Nearly 48% of XRP Holders Are Underwater, Echoing Pre-2024 Rally Levels
On-chain data from Glassnode, cited by analyst Steph Is Crypto, shows about 52% of XRP’s circulating supply (≈60.57 billion tokens) is in profit, leaving nearly 48% of holders with unrealized losses. Profitability has fallen in recent weeks amid a broader crypto market downturn; XRP is trading around $1.86 and has struggled to reclaim the $2 level. The drop in holder profitability coincides with lower futures open interest and reduced funding rates, indicating cautious derivatives positioning.
Analyst notes this profitability share mirrors levels seen in November 2024, a period that preceded a sharp XRP rally into 2025 when price approached $3 after political and macro catalysts (post-election regulatory optimism). However, the analyst warns the same drivers are not present now.

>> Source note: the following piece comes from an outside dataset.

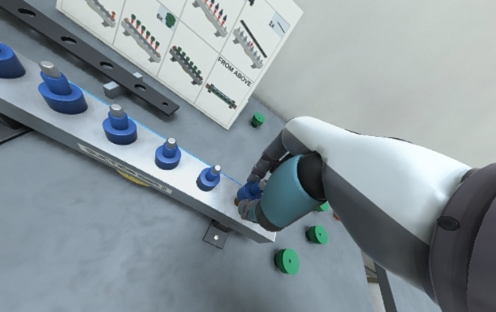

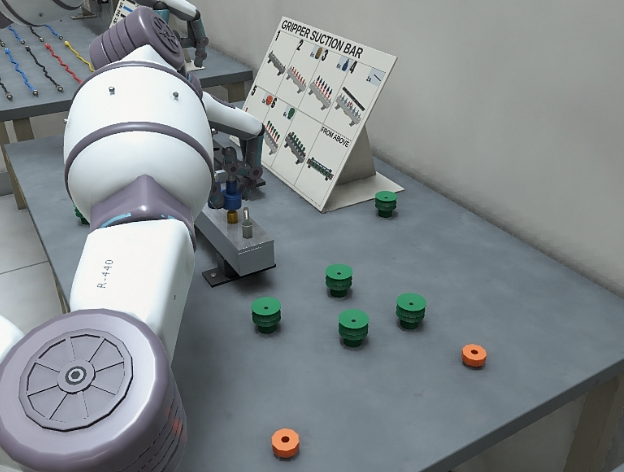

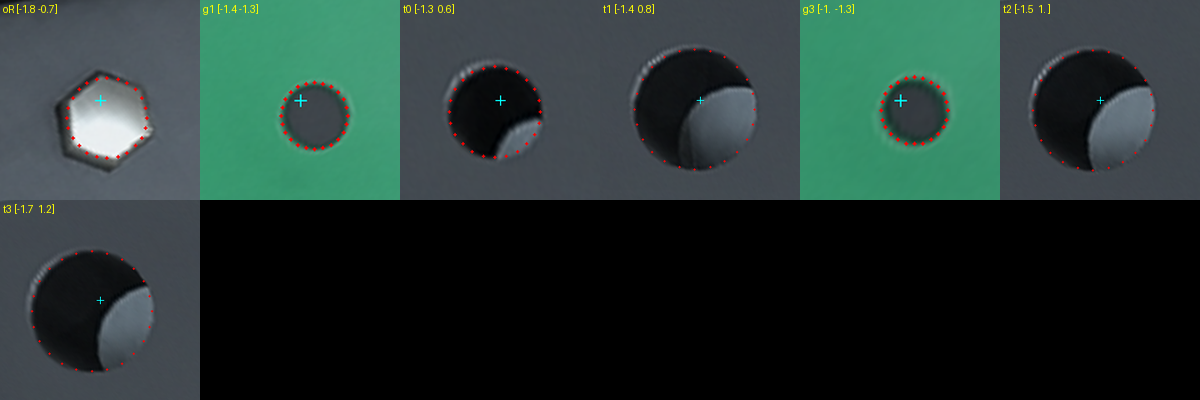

Current potential catalysts include regulatory developments such as the proposed CLARITY Act and growing interest in XRP ETFs. Traders should watch holder profitability, futures metrics, funding rates, and regulatory news for signals of changing risk appetite.
Neutral
The news is rated neutral. Nearly half of XRP holders being underwater signals elevated downside sensitivity and potential selling pressure, which is a bearish micro-signal. Simultaneously, the current profitability level mirrors the pre-2024 trough that preceded a strong rally, suggesting the market could be positioned for recovery if a catalyst appears. Present indicators — reduced futures open interest and lower funding rates — point to cautious positioning rather than aggressive shorts or leveraged longs, which usually limits violent moves in either direction.
Short-term impact: Likely increased volatility and softer price action as holders with unrealized losses react to price moves; lower leverage reduces the chance of rapid liquidations but also implies muted upside until a clear catalyst emerges.
Long-term impact: Dependent on external catalysts. If regulatory clarity (e.g., CLARITY Act progress) or ETF approvals materialize, the current profitability trough could precede a sustained rally, as seen in late 2024–2025. Absent such catalysts, prolonged bearish macro conditions could push profitability lower and sustain downward pressure. Traders should monitor on-chain profitability, derivatives metrics, and regulatory news to gauge timing and magnitude of moves.